De acordo com o ministro Herman Benjamin, é incontroverso que as importações realizadas após o início da eficácia da EC 33 sujeitam-se ao tributo estadual. Ele ressaltou que o STF alterou a súmula 660 da Corte exatamente para adequá-la à emenda constitucional.

Os julgados relativos a esse assunto agora estão na Pesquisa Pronta, ferramenta on-line disponível na página do STJ a quem deseja conhecer o entendimento dos ministros em julgamentos semelhantes. O tema contém 21 acórdãos.

Uso próprio

Em um dos casos julgados pela 2ª turma do STJ, uma empresa de engenharia alegou que, apesar de ter importado equipamentos fotográficos após a vigência da EC 33, o ICMS não deveria incidir, visto que, segundo ela, o bem fora adquirido para uso próprio e não para comercialização.

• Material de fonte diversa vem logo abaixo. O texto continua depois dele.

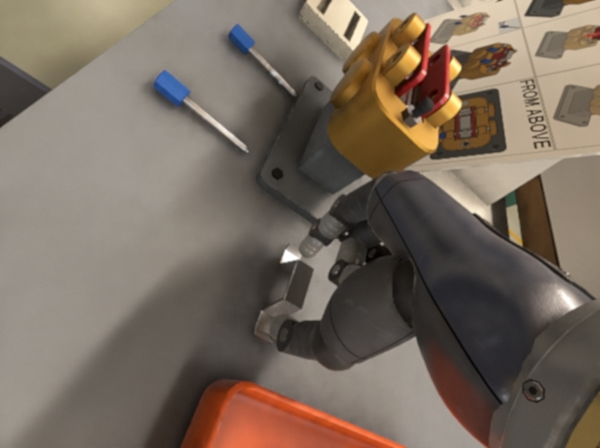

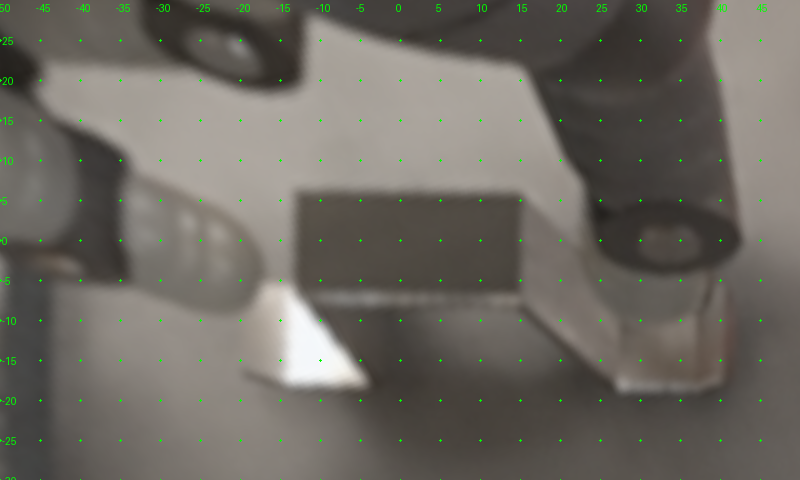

Contudo, o relator do caso, ministro aposentado Castro Meira, afirmou que, nas importações realizadas após a modificação constitucional, “a hipótese de incidência do ICMS prescinde da circulação do bem ou mercadoria no Brasil, bastando que haja a entrada de produtos no território nacional, não se aplicando o entendimento contido na Súmula 660/STF”.

O ministro afirmou que o princípio da não-cumulatividade tributária apenas é aplicável quando houver o encadeamento de outras operações de circulação de mercadorias, “o que não ocorre quando a aquisição se destina ao ativo fixo da sociedade empresária”.